Consistency is certainly not one of Zone Out’s strong suits — the faces of the characters keep changing, to name just one problem. But judge for yourself:
The cobbled-together-from-parts feel of Zone Out was not a mistake. A.I.s as we know them today tend to gobble up information and spit out something derived from that information that’s different — and this is what seems to fascinate Sharp most of all about his A.I. projects. Sharp is interested in the similarities he sees between training data in an A.I. system, and the fragments of other people’s ideas live in the heads of creative human beings. He will wax philosophical at the drop of a hat if you ask him about how these similarities relate to A.I.-created art. “Machine learning is a very useful metaphor for human thinking,” he said. If you’re a creative person, that doesn’t mean you’re truly original. “We put a load of stuff that humans made in you, and now you make stuff.”
This is where the comparison to dreams comes in for Sharp. “When you shut your eyes, the model is still there and it’s still predicting,” he said. “That’s what a dream is. It’s also what the screenplays that I’ve been directing are like.”
Yet Aaron Hertzmann, PhD, the principal scientist at Adobe Research and a frequent commentator on whether or not computers can create art, was eager to burst the whole “computers can dream” bubble. “The analogy between human dreaming and random sampling from a generative model is an imperfect one,” he told OneZero, “because generative models do not have consciousness or subconscious. Sometimes the random samples have a dreamlike quality; that’s a stylistic description, not a cognitive one.”
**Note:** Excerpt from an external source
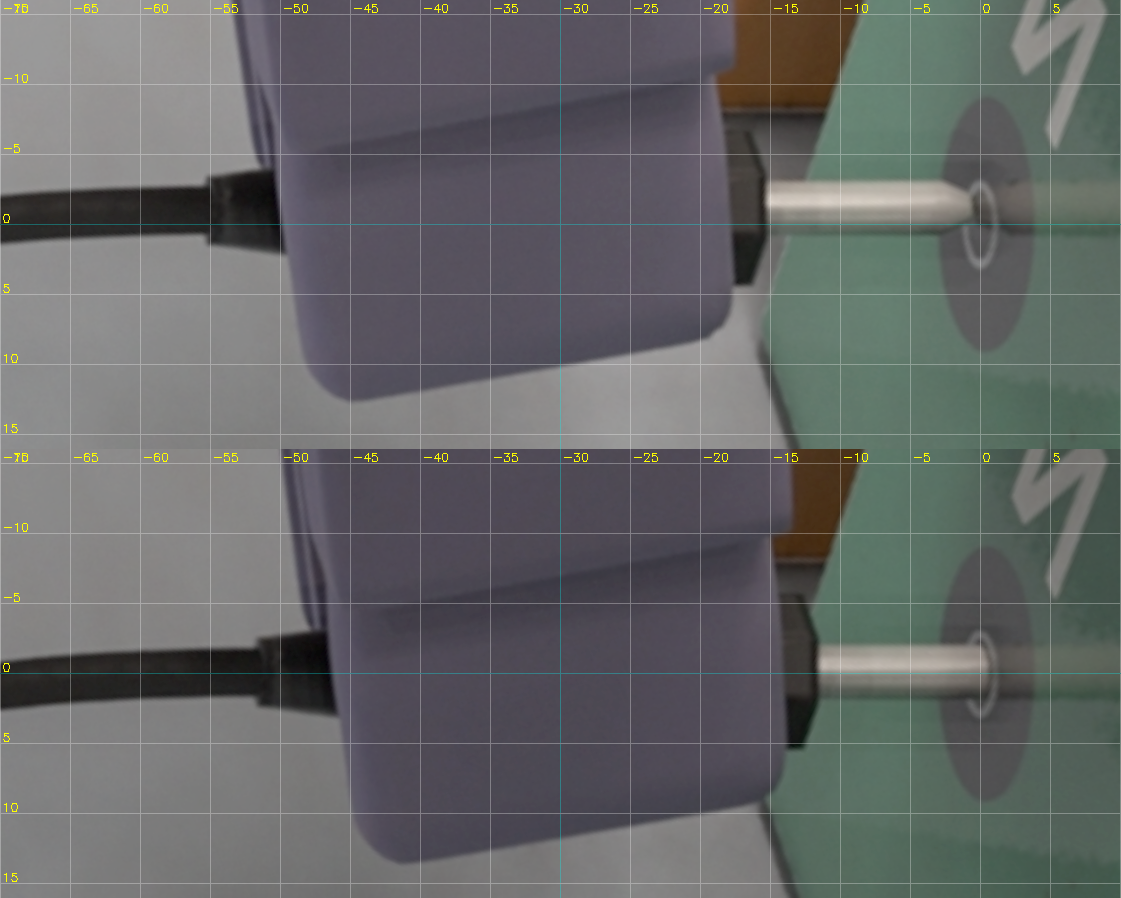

Hertzmann told me an A.I.-generated feature film — if it can be made — will neither be art nor worthwhile pop culture. “There is no reason to believe that any kind of technology currently exists that can create a cultural product without a human author guiding the process,” he said. “Even as pure speculation, there is no meaningful way to even imagine what this would be like; it’s like asking Jules Verne in 1850 what books will be like in the year 2020. It’s fine to discuss as science fiction, but you have to make some assumptions that don’t match what we currently know.”
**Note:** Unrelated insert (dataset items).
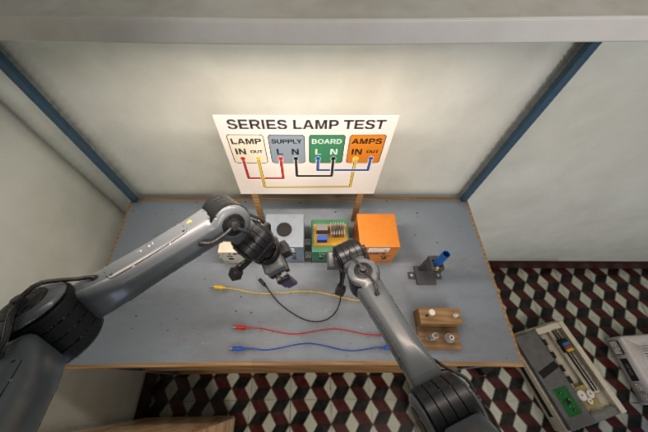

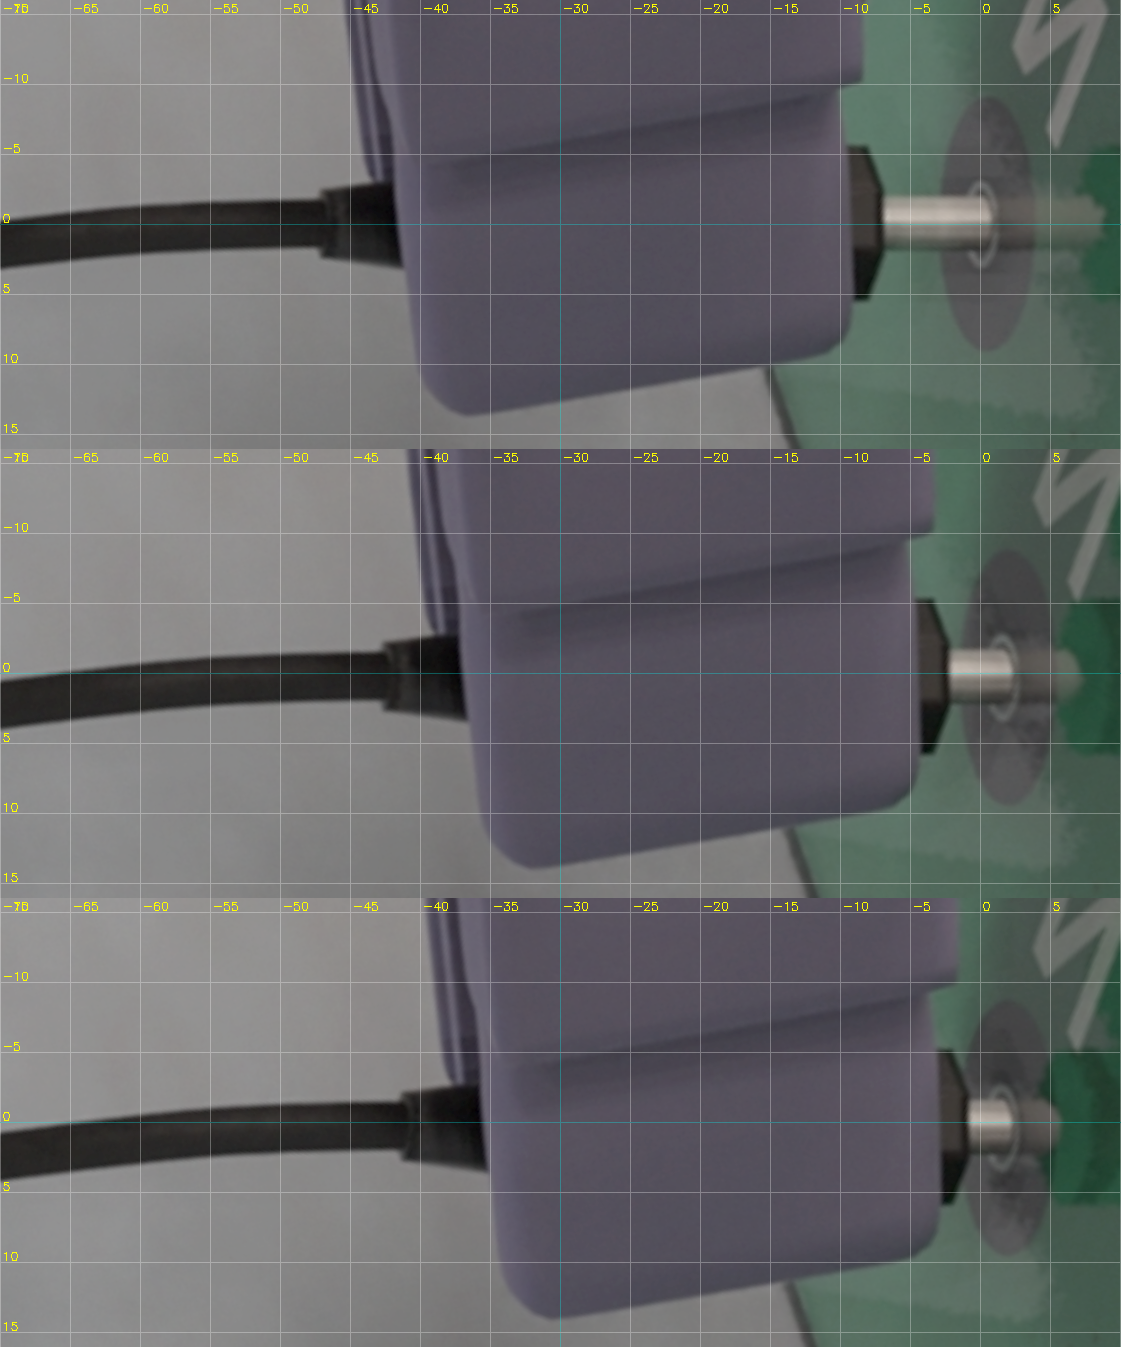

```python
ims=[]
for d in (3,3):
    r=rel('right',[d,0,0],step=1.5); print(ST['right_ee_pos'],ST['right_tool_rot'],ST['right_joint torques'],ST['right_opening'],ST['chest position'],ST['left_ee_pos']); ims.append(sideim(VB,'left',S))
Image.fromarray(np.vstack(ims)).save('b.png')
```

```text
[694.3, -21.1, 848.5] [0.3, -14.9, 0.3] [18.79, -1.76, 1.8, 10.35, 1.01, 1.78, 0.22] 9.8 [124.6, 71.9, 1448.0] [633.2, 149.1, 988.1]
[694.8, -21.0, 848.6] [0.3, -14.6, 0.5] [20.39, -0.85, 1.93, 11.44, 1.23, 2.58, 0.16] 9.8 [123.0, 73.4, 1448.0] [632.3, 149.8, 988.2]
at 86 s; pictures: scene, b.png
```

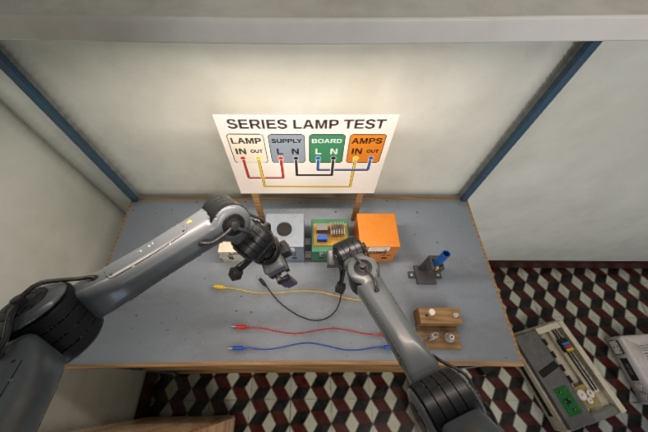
Even Carlson admits that the possibility of reaching the milestone of an “A.I.-created movie” varies depending on where the goalposts are.
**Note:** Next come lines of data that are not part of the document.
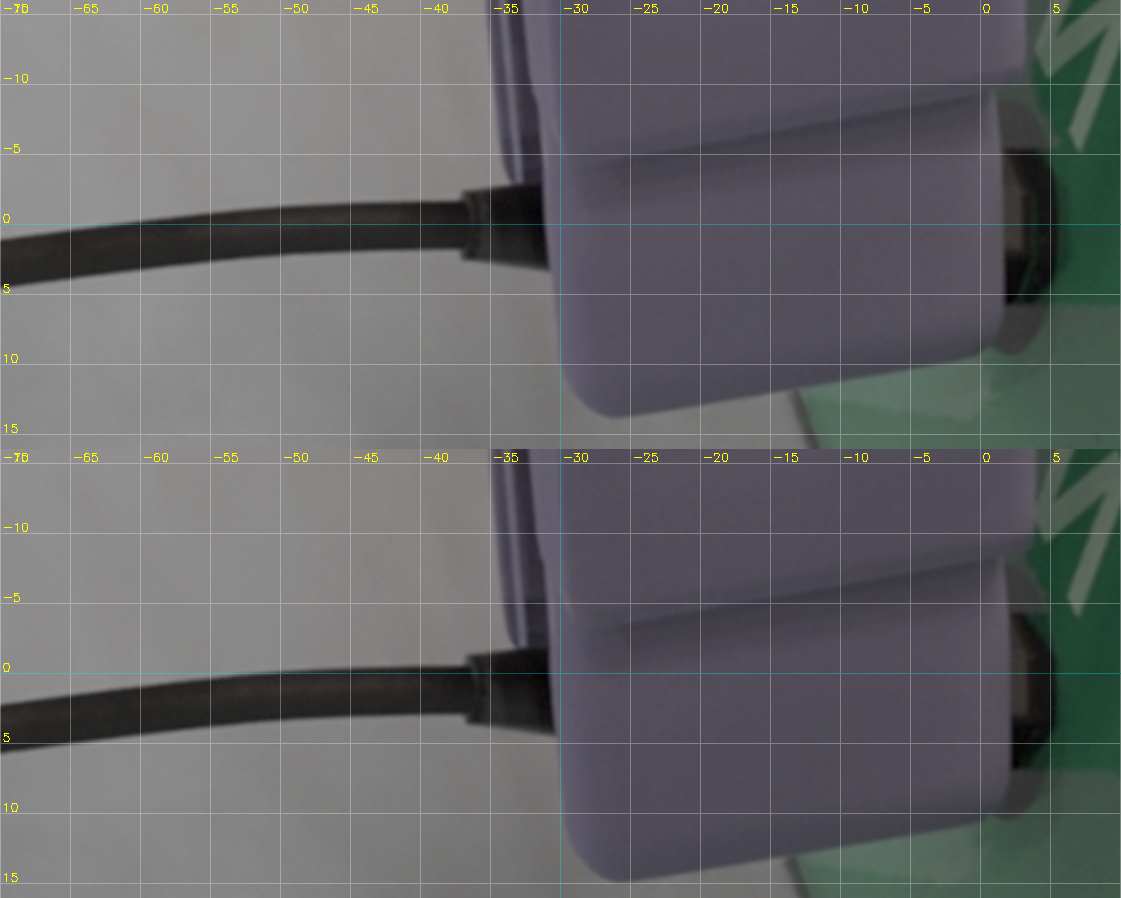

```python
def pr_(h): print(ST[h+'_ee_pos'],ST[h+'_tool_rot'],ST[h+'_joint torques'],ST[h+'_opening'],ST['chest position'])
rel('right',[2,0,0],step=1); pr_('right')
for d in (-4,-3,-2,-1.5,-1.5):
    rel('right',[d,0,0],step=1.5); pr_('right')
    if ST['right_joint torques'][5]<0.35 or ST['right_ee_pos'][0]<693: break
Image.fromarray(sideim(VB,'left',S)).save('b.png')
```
“Maybe I’m being overly optimistic,” he said. “It depends on what you consider success.” He said if anyone is champing at the bit for the first robo-movie, it might shorten the wait time to settle for something animated, or a short rather than a feature, or a feature with a lot of human input along the way.
“Do you need it to be photorealistic on everything, with lots of consistency, etcetera?” he said. “We won’t have that this year.”